Op beide scholen blijkt een aanzienlijke groep van de leerlingen erg positief over de BYOD-lessen en

zij ervaren zelf positieve effecten op hun motivatie, ict-vaardigheden en zelfs ict-gebruik thuis. In de

uitrolfase van het project, 2013-2014, oordelen op al deze punten meer leerlingen positief. Hieruit blijkt

dat de pilot een duidelijke doorwerking heeft gehad.

5.6. Tot besluit

Het project School-IT laat zien dat het inzetten op BYOD bij de leerlingen duidelijk aanslaat. Er is

sprake van een positief effect op de motivatie, leerlingen vinden de lessen aanzienlijk leuker en het

draagt volgens hun eigen zeggen bij aan hun ict-gebruik en ict-vaardigheden. Dit lijkt niet alleen een

korte termijn effect, de reacties van de leerlingen in de verbredingsfase zijn nog positiever. Natuurlijk

is dan nu nog niet bekend of er geen gewenning gaat optreden op de langere termijn. Een

aandachtspunt is het gevoel van competentie van leerlingen. De ict-vaardigheden van leerlingen

verschillen en ook de mediaprofielen: niet elke leerling is een netwerker of producer. Het inzetten van

eigen devices doet een beroep op de ict-vaardigheden en –houding van de leerlingen. Om te

voorkomen dat de leerlingen zich minder competent voelen in de BYOD-lessen, is het van belang

rekening te houden met de verschillen in vaardigheden en houding tussen de leerlingen. Ook het

verschil in (de kwaliteit van) devices waarover de leerlingen beschikken, blijkt een aandachtspunt.

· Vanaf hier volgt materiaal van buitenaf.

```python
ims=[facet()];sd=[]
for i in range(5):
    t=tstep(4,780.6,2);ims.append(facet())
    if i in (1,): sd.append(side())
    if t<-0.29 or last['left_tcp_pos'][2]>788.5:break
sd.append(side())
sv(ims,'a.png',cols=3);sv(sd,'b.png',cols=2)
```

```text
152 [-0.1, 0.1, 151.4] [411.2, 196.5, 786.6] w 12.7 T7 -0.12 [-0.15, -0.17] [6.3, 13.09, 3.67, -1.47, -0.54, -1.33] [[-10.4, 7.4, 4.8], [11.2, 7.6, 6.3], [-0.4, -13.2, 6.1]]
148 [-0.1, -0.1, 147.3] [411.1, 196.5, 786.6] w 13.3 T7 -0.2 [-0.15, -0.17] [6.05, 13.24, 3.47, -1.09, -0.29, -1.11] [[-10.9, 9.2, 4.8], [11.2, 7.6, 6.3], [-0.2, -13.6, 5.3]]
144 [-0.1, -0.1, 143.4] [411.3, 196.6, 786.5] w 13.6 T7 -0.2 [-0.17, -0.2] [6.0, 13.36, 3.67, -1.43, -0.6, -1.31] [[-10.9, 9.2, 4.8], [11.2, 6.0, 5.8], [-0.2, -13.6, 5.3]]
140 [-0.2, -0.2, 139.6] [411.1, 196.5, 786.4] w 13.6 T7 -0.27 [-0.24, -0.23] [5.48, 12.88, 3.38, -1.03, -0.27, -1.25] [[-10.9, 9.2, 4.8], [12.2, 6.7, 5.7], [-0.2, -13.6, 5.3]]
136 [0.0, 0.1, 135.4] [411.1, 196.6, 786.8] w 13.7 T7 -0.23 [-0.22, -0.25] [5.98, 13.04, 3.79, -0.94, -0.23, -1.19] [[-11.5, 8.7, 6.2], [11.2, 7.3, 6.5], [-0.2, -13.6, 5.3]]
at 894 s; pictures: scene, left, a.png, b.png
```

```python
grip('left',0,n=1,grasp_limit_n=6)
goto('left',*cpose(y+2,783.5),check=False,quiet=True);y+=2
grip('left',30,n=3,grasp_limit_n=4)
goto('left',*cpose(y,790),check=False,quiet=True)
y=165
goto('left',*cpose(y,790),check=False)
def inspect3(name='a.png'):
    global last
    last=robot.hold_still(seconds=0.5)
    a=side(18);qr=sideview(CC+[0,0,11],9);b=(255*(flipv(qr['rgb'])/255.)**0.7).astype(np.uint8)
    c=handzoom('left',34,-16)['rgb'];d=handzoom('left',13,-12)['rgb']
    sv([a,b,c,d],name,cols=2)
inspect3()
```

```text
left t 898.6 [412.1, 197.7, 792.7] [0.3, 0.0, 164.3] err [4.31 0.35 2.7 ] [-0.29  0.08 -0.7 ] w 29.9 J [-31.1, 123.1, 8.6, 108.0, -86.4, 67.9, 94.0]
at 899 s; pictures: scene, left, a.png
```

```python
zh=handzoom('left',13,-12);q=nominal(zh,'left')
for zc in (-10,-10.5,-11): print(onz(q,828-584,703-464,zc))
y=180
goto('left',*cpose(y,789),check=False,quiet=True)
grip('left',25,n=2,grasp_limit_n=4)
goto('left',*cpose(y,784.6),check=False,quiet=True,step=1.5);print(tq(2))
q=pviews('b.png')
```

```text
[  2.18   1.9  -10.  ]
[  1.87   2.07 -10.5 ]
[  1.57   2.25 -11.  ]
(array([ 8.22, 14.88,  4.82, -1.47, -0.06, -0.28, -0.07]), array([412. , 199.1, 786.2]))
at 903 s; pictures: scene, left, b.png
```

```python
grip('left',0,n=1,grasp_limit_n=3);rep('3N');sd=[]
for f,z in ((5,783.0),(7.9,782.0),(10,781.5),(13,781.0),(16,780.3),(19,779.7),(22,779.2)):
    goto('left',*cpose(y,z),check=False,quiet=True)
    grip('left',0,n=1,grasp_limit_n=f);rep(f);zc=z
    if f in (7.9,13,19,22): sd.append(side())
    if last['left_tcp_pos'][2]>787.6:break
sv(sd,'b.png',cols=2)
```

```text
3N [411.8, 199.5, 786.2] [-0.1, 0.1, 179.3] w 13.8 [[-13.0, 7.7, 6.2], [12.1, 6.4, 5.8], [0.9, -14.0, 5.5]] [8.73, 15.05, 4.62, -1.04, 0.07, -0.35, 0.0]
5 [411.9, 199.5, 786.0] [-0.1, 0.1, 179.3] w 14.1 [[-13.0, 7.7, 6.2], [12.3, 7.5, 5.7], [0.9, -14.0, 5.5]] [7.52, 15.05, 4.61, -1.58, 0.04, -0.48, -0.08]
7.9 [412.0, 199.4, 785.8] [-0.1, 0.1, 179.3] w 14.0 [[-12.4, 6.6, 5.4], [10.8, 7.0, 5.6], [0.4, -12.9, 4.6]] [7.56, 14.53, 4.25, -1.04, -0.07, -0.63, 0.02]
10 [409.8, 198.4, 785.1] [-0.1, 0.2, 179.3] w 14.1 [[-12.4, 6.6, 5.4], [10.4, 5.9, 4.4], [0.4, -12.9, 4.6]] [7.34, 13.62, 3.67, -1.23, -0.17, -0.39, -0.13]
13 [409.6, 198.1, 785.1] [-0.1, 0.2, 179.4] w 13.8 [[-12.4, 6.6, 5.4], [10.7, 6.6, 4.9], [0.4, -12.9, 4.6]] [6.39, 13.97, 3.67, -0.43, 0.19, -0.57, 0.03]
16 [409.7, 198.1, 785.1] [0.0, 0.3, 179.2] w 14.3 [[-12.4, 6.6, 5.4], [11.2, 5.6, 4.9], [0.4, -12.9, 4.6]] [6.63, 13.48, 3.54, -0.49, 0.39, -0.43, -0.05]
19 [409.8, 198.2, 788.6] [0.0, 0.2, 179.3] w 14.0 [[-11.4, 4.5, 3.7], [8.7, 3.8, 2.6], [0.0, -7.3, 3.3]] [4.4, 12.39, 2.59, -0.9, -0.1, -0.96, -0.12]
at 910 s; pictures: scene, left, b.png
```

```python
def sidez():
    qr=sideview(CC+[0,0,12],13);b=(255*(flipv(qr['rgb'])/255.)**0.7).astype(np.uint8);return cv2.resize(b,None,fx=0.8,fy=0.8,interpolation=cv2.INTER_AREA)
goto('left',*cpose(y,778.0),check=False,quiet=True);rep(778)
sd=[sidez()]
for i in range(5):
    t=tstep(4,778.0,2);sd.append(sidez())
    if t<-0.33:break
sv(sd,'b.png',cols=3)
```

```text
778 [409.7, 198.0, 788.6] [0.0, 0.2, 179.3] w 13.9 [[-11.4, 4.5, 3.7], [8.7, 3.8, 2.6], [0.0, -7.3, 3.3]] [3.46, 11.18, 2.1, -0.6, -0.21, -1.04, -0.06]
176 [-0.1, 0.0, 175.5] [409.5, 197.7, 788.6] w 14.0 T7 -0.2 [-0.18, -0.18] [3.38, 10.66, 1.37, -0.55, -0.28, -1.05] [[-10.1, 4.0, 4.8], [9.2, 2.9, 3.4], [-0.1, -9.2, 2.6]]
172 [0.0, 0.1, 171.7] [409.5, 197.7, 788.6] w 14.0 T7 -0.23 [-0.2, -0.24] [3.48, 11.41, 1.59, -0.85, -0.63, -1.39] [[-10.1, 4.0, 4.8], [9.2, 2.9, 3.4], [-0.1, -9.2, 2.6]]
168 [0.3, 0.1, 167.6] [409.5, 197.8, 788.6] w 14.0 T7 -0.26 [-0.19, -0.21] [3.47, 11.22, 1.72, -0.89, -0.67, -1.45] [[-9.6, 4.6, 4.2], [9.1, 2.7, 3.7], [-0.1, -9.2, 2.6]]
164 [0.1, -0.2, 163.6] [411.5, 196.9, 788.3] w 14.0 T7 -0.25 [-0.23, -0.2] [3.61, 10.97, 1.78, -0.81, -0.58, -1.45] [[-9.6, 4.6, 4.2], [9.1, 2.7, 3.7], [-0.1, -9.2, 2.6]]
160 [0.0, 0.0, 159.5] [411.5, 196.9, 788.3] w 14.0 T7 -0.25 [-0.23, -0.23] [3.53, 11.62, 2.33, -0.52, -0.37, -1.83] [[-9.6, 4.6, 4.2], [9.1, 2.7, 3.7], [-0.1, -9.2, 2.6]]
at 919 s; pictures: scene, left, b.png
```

De leraren hebben in dit project veel zelf uit moeten vinden, conform de opzet van dit project. In het

eerste jaar zijn ze daarbij aangelopen tegen een soms nog tekort schietende ict-infrastructuur. Ook

bleek het vinden van geschikte en zinvolle ict-toepassingen niet gemakkelijk, zeker niet bij een nog

niet sterk gearticuleerd onderwijsconcept voor BYOD. Gerichte ondersteuning in de verschillende

fasen van experimenteren en implementeren, lijkt wenselijk, mede vanuit het besef dat de

ondersteuningsvragen variëren al naar gelang de fasen. De behoefte aan een gedragen, schoolbrede

visie op leren met ict en de vertaling in wat dit betekent voor de inrichting van de (vak)lessen, is bij

veel leraren groot. Ook de behoefte aan kennisuitwisseling is bij de leraren duidelijk aanwezig, maar

allereerst laagdrempelig, op een concreet niveau, in de eigen school. Hier zou de schoolleiding sterk

op in moeten zetten en wellicht dat van daaruit de behoefte ontstaat verbindingen te maken met

anderen, buiten de school en zelfs in het buitenland.